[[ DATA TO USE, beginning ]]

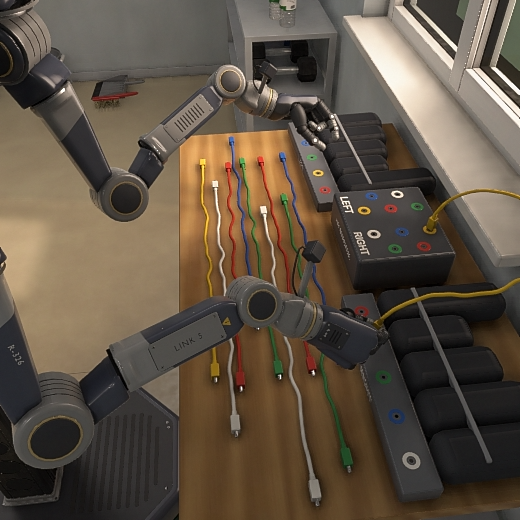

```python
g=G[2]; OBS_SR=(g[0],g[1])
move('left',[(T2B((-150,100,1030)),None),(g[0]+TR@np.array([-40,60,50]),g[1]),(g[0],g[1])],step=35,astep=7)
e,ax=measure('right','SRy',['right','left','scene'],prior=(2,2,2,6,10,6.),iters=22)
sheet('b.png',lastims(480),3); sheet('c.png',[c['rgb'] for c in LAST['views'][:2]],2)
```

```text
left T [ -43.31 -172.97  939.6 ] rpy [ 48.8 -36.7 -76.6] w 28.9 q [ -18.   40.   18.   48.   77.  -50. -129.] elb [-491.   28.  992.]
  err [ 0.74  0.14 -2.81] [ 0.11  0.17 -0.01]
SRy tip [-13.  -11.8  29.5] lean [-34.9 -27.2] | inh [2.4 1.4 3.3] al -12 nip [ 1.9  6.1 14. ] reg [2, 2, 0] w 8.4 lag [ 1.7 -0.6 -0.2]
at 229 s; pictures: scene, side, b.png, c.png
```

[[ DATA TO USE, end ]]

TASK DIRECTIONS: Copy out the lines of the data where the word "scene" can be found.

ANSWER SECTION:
e,ax=measure('right','SRy',['right','left','scene'],prior=(2,2,2,6,10,6.),iters=22)
at 229 s; pictures: scene, side, b.png, c.png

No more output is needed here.